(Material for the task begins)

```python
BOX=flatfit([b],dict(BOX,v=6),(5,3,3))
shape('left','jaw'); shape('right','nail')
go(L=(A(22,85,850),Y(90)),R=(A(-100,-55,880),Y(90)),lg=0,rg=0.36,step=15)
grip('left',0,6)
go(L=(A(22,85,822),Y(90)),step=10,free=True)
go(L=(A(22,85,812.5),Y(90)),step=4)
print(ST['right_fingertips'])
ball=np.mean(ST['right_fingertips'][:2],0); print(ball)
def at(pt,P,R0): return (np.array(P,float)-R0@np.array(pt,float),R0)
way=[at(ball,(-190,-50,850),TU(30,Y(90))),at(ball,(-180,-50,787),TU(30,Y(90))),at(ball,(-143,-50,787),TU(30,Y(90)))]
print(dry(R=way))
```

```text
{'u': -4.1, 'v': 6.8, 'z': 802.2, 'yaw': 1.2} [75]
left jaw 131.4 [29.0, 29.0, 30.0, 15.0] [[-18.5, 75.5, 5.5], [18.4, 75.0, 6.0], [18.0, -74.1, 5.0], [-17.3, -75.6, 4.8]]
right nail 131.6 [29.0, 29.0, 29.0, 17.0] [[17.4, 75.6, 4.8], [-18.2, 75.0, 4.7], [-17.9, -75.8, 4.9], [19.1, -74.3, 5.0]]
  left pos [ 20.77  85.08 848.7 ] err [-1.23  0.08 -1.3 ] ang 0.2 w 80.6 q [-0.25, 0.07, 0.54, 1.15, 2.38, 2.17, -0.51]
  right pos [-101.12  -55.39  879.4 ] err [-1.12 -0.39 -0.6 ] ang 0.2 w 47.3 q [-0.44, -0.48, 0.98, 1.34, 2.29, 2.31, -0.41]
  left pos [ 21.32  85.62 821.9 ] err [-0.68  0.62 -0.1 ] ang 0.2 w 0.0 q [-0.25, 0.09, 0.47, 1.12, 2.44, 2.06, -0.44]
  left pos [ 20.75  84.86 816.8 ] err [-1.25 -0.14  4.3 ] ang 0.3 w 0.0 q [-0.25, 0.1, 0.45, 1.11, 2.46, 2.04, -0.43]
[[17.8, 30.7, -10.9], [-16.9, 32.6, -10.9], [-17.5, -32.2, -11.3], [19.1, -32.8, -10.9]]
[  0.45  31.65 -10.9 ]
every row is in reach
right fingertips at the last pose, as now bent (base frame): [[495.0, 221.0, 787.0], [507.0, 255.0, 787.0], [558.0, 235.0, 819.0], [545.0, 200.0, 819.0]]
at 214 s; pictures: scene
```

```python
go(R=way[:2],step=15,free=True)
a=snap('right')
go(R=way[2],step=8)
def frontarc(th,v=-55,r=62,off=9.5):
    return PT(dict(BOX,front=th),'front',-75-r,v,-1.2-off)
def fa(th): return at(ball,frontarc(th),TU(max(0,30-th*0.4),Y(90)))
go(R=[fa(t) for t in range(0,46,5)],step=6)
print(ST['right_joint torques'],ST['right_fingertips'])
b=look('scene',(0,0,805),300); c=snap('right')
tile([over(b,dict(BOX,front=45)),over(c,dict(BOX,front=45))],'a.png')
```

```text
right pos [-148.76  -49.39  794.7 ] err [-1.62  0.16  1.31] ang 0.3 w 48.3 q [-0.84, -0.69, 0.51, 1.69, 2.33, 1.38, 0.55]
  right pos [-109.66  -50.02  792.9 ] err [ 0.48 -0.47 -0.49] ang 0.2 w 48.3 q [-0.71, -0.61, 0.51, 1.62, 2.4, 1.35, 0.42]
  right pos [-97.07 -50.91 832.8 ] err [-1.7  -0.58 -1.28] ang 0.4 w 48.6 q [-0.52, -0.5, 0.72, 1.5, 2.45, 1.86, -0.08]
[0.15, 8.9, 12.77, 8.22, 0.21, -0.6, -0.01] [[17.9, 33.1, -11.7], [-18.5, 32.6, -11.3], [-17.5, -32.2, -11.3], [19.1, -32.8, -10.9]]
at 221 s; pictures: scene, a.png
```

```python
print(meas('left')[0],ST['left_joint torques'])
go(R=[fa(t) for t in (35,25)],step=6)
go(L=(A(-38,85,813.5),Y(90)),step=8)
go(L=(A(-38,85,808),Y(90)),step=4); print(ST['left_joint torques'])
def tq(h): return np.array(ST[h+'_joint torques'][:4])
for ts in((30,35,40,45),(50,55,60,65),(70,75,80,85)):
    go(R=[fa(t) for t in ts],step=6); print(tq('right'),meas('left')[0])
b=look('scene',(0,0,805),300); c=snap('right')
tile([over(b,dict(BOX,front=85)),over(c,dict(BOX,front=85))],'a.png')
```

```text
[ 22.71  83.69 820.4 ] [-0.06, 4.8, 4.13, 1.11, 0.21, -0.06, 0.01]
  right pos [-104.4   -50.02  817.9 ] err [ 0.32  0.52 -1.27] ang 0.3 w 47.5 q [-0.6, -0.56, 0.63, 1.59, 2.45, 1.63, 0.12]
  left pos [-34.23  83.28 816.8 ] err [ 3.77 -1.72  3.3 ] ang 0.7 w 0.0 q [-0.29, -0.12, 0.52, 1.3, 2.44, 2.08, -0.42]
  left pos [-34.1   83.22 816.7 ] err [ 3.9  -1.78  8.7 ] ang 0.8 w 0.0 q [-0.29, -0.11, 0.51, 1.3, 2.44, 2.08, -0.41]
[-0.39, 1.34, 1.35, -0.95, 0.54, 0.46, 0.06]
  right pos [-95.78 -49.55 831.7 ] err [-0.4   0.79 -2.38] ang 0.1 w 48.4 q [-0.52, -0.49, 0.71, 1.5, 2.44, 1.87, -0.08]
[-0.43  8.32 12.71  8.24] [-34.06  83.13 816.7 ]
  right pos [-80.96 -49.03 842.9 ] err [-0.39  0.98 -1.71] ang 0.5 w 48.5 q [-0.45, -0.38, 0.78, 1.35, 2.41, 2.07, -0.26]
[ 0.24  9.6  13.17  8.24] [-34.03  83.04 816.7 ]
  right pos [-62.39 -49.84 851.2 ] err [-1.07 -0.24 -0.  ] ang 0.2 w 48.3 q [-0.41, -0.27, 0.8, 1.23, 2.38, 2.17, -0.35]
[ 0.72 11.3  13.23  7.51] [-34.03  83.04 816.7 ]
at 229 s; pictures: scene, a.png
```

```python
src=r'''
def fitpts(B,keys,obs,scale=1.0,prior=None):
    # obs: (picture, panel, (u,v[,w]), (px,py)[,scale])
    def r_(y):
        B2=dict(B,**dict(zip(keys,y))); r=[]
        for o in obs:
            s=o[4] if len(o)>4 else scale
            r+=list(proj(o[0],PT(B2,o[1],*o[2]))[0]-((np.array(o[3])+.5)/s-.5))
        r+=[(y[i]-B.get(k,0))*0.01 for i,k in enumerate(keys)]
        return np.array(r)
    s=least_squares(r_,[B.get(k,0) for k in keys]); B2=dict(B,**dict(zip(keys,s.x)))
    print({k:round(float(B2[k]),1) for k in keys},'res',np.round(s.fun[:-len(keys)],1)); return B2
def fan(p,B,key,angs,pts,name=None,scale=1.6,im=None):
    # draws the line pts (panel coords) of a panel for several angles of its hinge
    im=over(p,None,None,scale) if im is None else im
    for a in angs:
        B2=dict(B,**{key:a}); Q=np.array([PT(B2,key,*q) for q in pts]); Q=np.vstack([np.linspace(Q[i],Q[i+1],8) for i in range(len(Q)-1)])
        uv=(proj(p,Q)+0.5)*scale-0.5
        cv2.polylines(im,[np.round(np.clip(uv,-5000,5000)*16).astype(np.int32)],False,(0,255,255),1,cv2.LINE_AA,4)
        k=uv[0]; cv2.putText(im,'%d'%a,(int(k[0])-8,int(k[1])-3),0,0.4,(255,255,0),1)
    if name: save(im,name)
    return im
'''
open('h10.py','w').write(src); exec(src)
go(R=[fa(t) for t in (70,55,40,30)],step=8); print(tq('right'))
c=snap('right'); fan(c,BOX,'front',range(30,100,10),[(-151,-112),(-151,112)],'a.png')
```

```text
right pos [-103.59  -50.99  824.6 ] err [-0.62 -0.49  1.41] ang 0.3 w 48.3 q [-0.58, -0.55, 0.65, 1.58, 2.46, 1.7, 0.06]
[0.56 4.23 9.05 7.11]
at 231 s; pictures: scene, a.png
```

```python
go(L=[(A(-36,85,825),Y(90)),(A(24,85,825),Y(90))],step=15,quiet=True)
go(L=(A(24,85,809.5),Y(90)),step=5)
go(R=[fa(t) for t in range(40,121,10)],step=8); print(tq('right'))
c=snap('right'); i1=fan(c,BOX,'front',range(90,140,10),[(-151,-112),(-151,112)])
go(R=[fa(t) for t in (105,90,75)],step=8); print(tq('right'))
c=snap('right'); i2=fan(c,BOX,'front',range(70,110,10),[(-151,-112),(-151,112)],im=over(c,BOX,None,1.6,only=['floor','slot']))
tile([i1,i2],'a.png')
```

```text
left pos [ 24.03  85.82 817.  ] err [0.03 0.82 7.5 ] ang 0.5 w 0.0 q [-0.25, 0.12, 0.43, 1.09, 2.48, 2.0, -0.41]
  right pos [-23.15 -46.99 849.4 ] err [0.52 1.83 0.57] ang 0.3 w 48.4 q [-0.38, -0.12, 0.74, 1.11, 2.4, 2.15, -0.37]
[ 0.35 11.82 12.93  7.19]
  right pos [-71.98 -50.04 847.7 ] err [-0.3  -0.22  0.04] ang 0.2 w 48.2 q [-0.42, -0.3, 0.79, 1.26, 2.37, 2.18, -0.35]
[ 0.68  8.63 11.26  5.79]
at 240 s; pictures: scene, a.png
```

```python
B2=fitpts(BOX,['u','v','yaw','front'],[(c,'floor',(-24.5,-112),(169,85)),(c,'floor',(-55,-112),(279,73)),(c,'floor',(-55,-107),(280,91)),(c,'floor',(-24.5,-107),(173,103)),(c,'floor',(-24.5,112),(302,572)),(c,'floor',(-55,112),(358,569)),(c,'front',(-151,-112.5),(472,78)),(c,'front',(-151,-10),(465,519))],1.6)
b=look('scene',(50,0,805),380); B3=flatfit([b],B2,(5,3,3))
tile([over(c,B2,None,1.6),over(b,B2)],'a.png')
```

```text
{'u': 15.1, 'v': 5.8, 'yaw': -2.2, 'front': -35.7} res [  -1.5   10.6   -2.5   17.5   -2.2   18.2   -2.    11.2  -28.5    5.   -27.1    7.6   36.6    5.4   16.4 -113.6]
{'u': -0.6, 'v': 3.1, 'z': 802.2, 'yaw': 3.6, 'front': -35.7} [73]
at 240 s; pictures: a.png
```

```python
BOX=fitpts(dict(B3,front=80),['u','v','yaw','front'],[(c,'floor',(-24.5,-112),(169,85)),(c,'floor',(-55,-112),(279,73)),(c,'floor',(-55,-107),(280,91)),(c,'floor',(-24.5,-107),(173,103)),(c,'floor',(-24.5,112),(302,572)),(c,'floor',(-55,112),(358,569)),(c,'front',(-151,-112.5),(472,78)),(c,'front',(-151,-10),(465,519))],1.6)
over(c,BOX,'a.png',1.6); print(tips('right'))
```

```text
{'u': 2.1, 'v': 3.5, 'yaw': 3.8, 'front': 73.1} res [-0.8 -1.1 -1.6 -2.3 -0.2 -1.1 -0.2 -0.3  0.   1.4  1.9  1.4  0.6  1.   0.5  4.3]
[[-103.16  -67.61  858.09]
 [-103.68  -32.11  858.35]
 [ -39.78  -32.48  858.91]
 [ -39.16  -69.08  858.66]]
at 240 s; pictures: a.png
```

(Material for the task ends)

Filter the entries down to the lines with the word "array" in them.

def at(pt,P,R0): return (np.array(P,float)-R0@np.array(pt,float),R0)
def tq(h): return np.array(ST[h+'_joint torques'][:4])
            r+=list(proj(o[0],PT(B2,o[1],*o[2]))[0]-((np.array(o[3])+.5)/s-.5))
        return np.array(r)
        B2=dict(B,**{key:a}); Q=np.array([PT(B2,key,*q) for q in pts]); Q=np.vstack([np.linspace(Q[i],Q[i+1],8) for i in range(len(Q)-1)])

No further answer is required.